Он наклонился ближе, его голос стал низким, отрезающим:
— Забудь о них. Сейчас есть вещи поважнее.
Я вцепилась в косяк так сильно, что ногти скребли дерево до боли. Грудь сжалась, воздух пропал. Слёзы сами выступили, но вместе с ними поднялась ярость. Настоящая, звериная.
Я хотела ворваться туда. Разорвать её. Вцепиться в волосы, в лицо, вгрызться зубами. А потом — в него. Чтобы он знал, что за каждое это слово ему придётся платить.
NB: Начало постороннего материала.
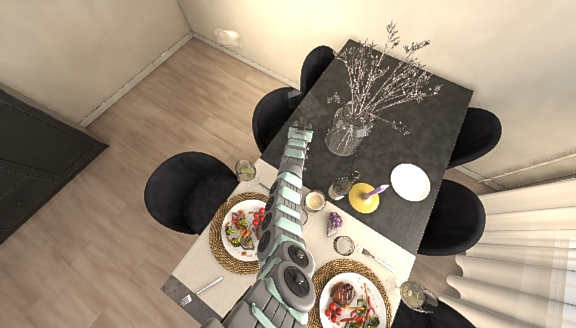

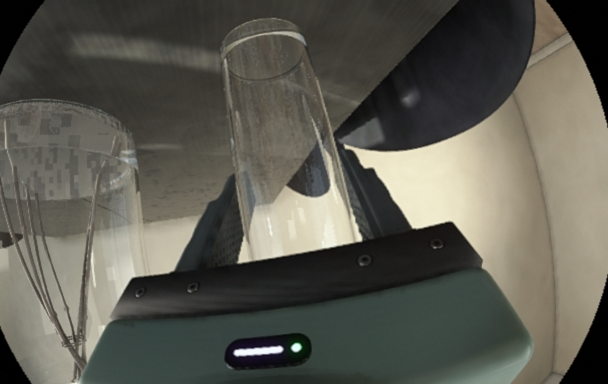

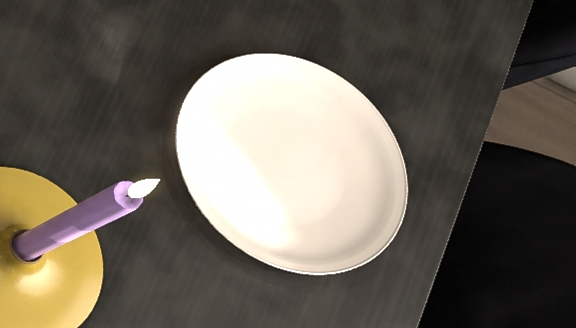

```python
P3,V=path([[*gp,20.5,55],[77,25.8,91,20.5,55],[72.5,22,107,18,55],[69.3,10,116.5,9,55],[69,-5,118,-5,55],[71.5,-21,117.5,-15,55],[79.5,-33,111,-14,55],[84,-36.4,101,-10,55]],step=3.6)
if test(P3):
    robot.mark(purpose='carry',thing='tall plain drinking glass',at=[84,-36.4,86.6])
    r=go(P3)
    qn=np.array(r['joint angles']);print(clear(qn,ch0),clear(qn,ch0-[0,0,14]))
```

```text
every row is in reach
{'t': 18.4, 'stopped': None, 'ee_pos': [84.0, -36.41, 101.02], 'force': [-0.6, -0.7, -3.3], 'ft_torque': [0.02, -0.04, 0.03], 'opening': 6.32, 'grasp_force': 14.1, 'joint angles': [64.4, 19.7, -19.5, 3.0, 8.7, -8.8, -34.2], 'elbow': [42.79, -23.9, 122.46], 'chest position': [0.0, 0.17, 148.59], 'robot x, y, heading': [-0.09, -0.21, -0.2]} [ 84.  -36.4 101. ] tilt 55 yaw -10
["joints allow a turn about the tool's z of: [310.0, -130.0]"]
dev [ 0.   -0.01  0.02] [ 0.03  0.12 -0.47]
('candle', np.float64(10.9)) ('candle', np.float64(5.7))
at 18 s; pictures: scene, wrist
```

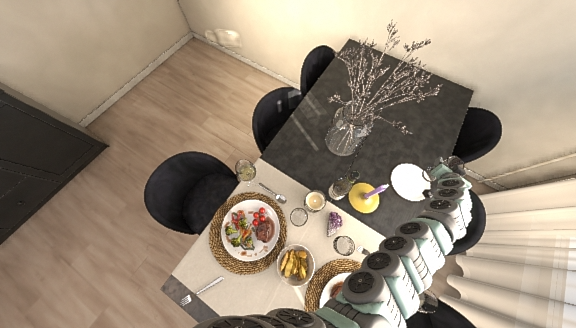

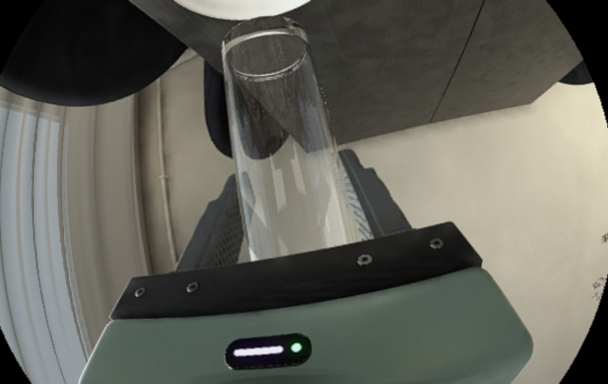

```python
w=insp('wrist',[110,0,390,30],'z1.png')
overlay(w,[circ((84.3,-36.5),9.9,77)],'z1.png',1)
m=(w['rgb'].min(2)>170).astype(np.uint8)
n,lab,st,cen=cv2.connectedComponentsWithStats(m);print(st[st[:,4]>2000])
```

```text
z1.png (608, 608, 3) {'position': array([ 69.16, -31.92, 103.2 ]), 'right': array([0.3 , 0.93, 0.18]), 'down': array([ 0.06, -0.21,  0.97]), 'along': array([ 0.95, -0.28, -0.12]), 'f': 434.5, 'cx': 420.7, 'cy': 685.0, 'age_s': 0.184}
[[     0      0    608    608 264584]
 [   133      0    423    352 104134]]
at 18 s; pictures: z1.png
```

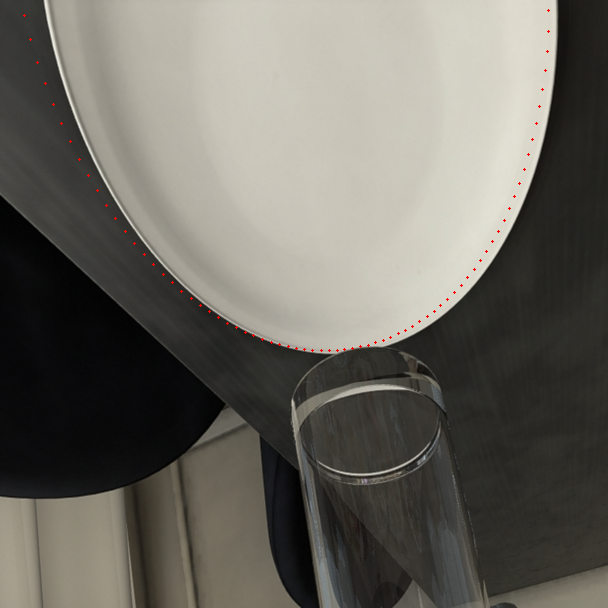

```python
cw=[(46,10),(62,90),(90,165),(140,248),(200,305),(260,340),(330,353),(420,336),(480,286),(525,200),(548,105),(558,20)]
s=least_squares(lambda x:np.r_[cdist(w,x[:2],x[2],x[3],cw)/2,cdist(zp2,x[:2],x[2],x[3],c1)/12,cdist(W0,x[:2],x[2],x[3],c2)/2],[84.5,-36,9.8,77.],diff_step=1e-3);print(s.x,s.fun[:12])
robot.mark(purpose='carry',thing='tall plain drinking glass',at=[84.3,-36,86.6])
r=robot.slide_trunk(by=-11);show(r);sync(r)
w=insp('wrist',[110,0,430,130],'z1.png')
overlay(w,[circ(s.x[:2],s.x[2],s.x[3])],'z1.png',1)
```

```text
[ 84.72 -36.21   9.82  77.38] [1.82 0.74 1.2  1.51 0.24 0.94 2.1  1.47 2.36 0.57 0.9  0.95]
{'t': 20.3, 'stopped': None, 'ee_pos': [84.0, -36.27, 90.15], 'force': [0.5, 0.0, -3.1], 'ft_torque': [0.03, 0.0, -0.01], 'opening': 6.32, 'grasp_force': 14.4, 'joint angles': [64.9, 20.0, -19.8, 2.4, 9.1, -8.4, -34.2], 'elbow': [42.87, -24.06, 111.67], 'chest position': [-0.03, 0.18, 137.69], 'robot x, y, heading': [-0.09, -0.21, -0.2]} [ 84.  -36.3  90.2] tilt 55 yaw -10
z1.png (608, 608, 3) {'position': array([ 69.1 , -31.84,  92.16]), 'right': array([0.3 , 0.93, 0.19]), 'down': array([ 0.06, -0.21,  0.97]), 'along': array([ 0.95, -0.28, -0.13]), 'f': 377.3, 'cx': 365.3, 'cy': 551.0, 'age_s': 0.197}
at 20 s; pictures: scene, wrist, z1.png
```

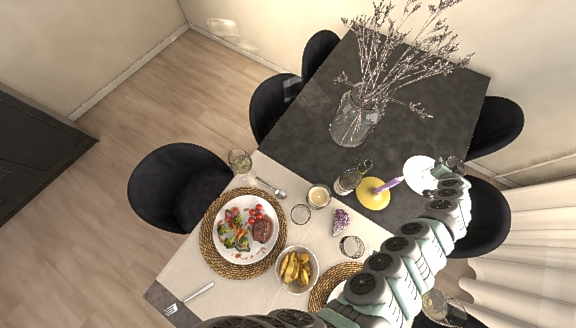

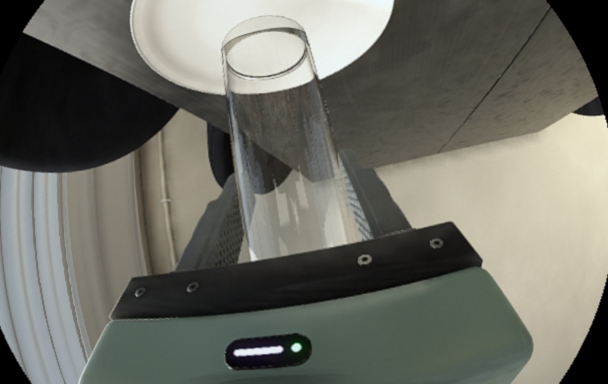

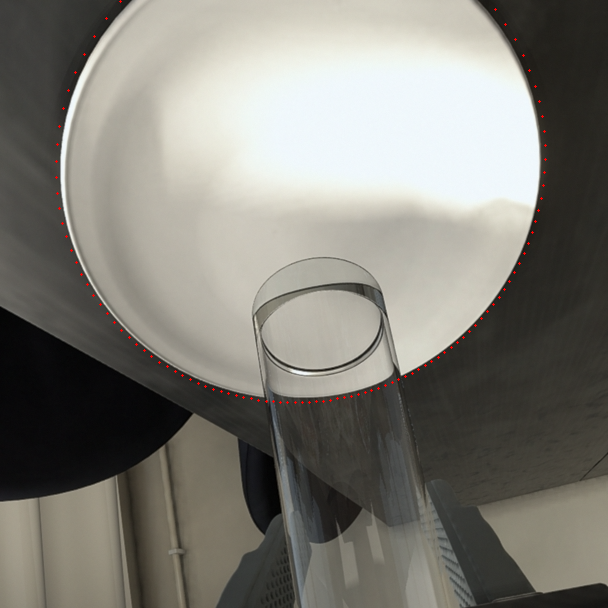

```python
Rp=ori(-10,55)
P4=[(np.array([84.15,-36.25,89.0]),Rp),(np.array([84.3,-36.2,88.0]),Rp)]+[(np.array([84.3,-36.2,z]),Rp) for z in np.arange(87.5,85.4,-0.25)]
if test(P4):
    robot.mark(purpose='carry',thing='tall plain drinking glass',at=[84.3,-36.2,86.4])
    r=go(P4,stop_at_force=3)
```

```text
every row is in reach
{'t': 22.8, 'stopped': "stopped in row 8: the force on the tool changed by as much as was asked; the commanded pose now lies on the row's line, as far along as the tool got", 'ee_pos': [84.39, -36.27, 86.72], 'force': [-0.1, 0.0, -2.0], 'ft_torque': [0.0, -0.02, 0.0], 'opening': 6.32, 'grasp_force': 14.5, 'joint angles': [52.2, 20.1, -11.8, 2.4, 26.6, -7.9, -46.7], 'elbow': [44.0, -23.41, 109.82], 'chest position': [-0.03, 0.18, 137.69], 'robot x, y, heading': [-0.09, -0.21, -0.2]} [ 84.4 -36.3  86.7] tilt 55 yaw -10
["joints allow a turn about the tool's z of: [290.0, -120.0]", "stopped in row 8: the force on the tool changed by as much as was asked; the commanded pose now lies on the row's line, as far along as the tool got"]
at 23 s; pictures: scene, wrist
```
Но рядом был Вадим. Его рука вонзилась в моё плечо, прижимая к стене. Я чувствовала его силу, его дыхание у виска.
— Не. Сейчас. — прошипел он тихо, но так, что внутри взорвалось ещё сильнее.
Отец вдруг резко подался вперёд, и Кира, хихикая, скатилась с его колен прямо на диван.
— Хватит игры, Кирочка, — его голос был низким, уверенным, с тем холодом, от которого у меня всегда по спине бегали мурашки.
Он встал, начал стягивать ремень, расстёгивать брюки.
— Сейчас будет жёстко. Настоящий трах.
Кира захохотала, запрокинув голову.
— Я только этого и ждала, Виктор…
Я вжалась в стену, руки дрожали. Желудок выворачивало. Ненависть давила на грудь так, что я едва не задыхалась. Видеть его таким. Видеть её… Эту суку. Эту тварь.
Я больше не могла. Ни секунды.
Вадим заметил, как моё тело напряглось до предела, и, не отрывая глаз от сцены, чуть дёрнул меня за руку.
— Пошли, — процедил он сквозь зубы.
Мы двигались так же тихо, как вошли. Дверь за спиной закрылась мягко, будто нас там никогда и не было. Но внутри меня уже не осталось тишины — только гул, бешеный, разрывающий изнутри.
В холле я едва удержалась, чтобы не закричать. Я чувствовала, как мир перевернулся. Как что-то во мне окончательно сломалось.
Я шла по холлу, как во сне.
Даже не почувствовала, как Вадим выдернул у меня из пальцев карту от номера и швырнул её администраторше. Она что-то спросила — голос тонкий, вкрадчивый:
— Всё в порядке?
Но я даже головы не повернула. Слова не доходили. Я слышала только звон в ушах, видела только красное перед глазами.
Я не помнила, как мы вышли на улицу. Как спустились в гараж, как сели в машину. Морозов вёл, а я смотрела в окно, но там не было ни города, ни дорог. Только пустота.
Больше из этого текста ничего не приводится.